Higher crude oil prices and rising European demand have spurred a restart of two previously shelved oil production projects in Newfoundland and Labrador.
Alberta-based Cenovus Energy Inc. and investment partner Suncor are resuming work on the West White Rose off-shore drilling platform, with estimated investment of up to $1.8 billion, while Norwegian oil and energy giant Equinor said it has won approval from federal officials in Canada for the estimated $9-billion, or more, Bay du Nord project, which will use a floating structure instead of a platform to produce, store and off-load oil.
Cenovus Energy now hopes to have its platform in place to begin pumping crude during the first half of 2026. The project was roughly 65% complete when halted by previous owner Husky Energy during the pandemic in 2020. That company was acquired by Cenovus Energy in 2021.
West White Rose is expected to hit peak production of about 80,000 barrels per day by the end of the decade, according to Cenovus Energy.
A consortium of SNC-Lavalin, Dragados and Pennecon was contracted to build the 145-m-high concrete gravity structure for the fixed drilling platform. Kiewit was awarded a contract for fabrication, construction and integration of topsides for the project.
TechnipFMC was awarded an engineering, procurement, construction and installation (EPCI) contract by Husky Energy in August 2017. The contract included the supply and installation of subsea equipment.
Cenovus Energy has reworked its project plans and refined its cost estimates, said Alex Pourbaix, president and CEO, in a statement.
Work on the platform, which will start next year, is expected to cost $1.2 billion to $1.4 billion, with another $389 million for subsea drilling and other work, the company said. It added that a revamped royalty agreement with the Newfoundland-Labrador gpvernment will provide “safeguards to the project’s economics in periods of low commodity prices.”
By comparison, scrapping the project and decommissioning the West White Rose project would cost almost as much as completing it—up to $1.4 billion over the next five years, according to the energy firm.
Darin King, executive director of Trades N.L., which represents 16 construction and building unions, said the project "is critical to the future of our province's building trades and construction industry."
The project will generate up to 1,500 more direct and indirect jobs during construction at a fabrication site at the port of Argentia, as well as on the platform, to be located about 350 km offshore, with about 250 new permanent platform jobs also to be created, said Andrew Parsons, Newfoundland-Labrador minister of industry, energy and technology.
"Employment at the Argentia site will ramp up immediately, and increase through next year," he said. "Over its 14-year life span, this project is expected to generate nearly $20 billion in gross domestic product, and over $7 billion in labor income for the province."
The deal with Cenovus Energy also includes $100 million to "support the energy transition and other renewable initiatives," said Parsons. "We will continue to foster an environment that supports our economy by embracing renewable energy, while maximizing our low-carbon oil and gas advantage."
Project Faces Hurdles
By contrast, Equinor’s Bay du Nord project still faces serious hurdles, with the challenge of nailing down a financing package amid a lawsuit by environmental groups.
Ecojustice, an environmental law nonprofit, last month filed a lawsuit in federal court on behalf of the Sierra Club Canada and Équiterre in a bid to block the massive oil production project.
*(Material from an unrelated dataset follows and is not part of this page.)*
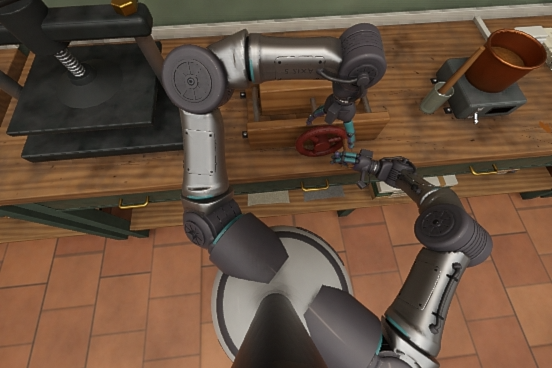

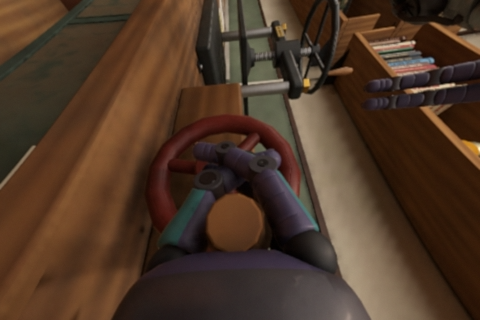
Canadian Environment and Climate Minister Steven Guilbeault approved the project in May while attaching 137 conditions, including a requirement to meet net-zero carbon emission standards by 2050.
James Gunvaldsen Klaassen, a staff lawyer for Ecojustice, contends the federal approval of Bay du Nord did not take into account the impacts of the big fossil fuel extraction project, including possible harm to marine life of oil spills and large tanker traffic. “These are large tankers that are hauling production from the Bay du Nord to the island of Newfoundland or beyond,” he said.
But in a sign of growing market interest in east coast offshore oil projects, British oil giant BP on June 13 announced it was buying Cenovus Energy's 35% stake in Bay du Nord, with Equinor remaining as lead investor. Both firms have said their investments in offshore eastern Canada represents a shift away from oil sands production.
Subject to regulatory approvals, the BP transaction is expected to close in 2022. Equinor has estimated it will make a final investment decision in Bay du Nord in two years. The project would be located in the Flemish Pass Basin, 500 km northeast of St. John's, Newfoundland, in water that is about 1,200 m deep.